Dans cette «Lettre ouverte à Monsieur Antonio Tajani, Ministre des Affaires étrangères de la République Italienne», l’auteur reproche au responsable italien des propos choquants sur les immigrés qualifiés de «barbares». (Illustration : Histoire des migrations mondiales).
Par Khemais Gharbi *
Monsieur le Ministre, Excellence,
Votre déclaration, avant-hier, invitant à «regarder l’histoire des invasions barbares» pour évoquer la question de la pression migratoire en provenance d’Afrique vers l’Europe est choquante.
En ces temps modernes, où la compréhension mutuelle, la coopération internationale et le respect des droits de l’homme sont des valeurs fondamentales, de telles analogies historiques suscitent légitimement des préoccupations.
Nous vivons dans une époque où la diversité culturelle et les échanges entre nations peuvent être une source d’enrichissement et de progrès. En tant que ministre, il est crucial de promouvoir des discours qui favorisent l’unité et le respect, et de rappeler que le passé ne doit pas obscurcir notre vision d’un avenir meilleur.
Il est essentiel de se rappeler que l’histoire de l’émigration italienne est elle-même un exemple de la mobilité humaine à grande échelle.

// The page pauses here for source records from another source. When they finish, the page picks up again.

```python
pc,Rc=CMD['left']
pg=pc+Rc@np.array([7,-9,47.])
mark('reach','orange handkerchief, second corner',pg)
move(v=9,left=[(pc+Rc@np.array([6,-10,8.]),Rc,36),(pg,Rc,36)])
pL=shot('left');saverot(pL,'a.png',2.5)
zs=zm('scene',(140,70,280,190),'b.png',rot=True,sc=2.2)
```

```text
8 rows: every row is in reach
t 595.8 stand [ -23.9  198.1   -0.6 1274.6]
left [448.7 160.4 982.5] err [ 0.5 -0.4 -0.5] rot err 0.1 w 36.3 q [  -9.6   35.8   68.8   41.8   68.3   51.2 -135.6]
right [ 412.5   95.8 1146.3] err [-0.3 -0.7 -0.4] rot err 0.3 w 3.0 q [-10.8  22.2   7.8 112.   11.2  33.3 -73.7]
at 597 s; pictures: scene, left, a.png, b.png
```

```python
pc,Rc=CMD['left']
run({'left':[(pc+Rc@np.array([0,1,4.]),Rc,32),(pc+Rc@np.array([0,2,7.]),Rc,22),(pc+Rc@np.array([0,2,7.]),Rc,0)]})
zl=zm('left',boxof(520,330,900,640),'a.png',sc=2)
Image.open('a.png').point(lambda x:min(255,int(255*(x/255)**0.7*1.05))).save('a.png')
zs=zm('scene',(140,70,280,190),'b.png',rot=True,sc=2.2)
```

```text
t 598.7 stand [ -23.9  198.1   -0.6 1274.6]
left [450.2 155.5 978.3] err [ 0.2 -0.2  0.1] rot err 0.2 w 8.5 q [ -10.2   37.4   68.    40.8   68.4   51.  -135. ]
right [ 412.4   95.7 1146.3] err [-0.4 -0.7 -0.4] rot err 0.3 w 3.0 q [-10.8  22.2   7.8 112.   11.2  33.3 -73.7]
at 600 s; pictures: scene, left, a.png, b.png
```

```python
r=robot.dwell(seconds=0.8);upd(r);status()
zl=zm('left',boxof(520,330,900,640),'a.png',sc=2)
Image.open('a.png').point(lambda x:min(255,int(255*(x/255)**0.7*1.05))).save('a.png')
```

L’exemple de la migration italienne
Depuis le milieu du XIXe siècle, des millions d’Italiens ont quitté leur pays en quête de meilleures opportunités de vie. Ces émigrants ont contribué de manière significative à de nombreuses sociétés à travers le monde, et cela montre que la migration n’est pas l’apanage d’un seul pays ou d’un seul continent. Elle est au contraire partagée par la plupart des pays et elle demeure une force positive à travers l’histoire pour la diversité culturelle et l’économie mondiale.
Mais permettez-moi également de mentionner l’exemple polonais après la Première Guerre mondiale. À cette époque, la Pologne était récemment redevenue un pays indépendant après des siècles de domination étrangère. Les Polonais eux-mêmes étaient confrontés à des déplacements massifs de population et à des défis économiques considérables. Pourtant, ils ont accueilli des immigrants, dont beaucoup étaient des Ukrainiens et des Juifs fuyant les troubles dans leurs régions d’origine. Cette ouverture à la diversité culturelle a renforcé la Pologne en tant que nation.
Cela nous rappelle que la migration est un phénomène complexe, mais elle peut être gérée de manière à enrichir nos sociétés et à renforcer nos liens humains. Au lieu de dresser des parallèles avec des invasions barbares du passé, nous pourrions envisager des approches plus inclusives pour gérer les mouvements de populations actuels.
En travaillant ensemble pour résoudre les défis liés à la migration de manière pacifique et humanitaire, nous pouvons bâtir un monde où nous comprenons que notre destin est commun en tant qu’êtres humains.
En fin de compte, il est dans notre intérêt collectif de promouvoir la tolérance, la coopération et la solidarité pour construire un avenir meilleur pour tous, où les migrations sont vues comme une opportunité plutôt que comme une menace.
Excellence,
L’histoire nous rappelle que chaque peuple a été à un moment ou à un autre de son histoire ou sera exposé un jour à devenir «le barbare» aux yeux d’un autre. Aucun n’est assuré de la quiétude éternelle. Ainsi, en tant que ministre, vos paroles, excellence, portent un poids considérable et votre rôle consiste à promouvoir la compréhension, la tolérance et la coopération au niveau international.
Loin de dresser des murs, nous devrions chercher à construire des ponts entre les cultures et les nations. En abordant les défis de la migration avec humanité et en favorisant la paix, nous œuvrons ensemble à un monde plus inclusif et harmonieux pour tous les habitants de cette planète que nous partageons.
* Enseignant supérieur à la retraite, Bruxelles.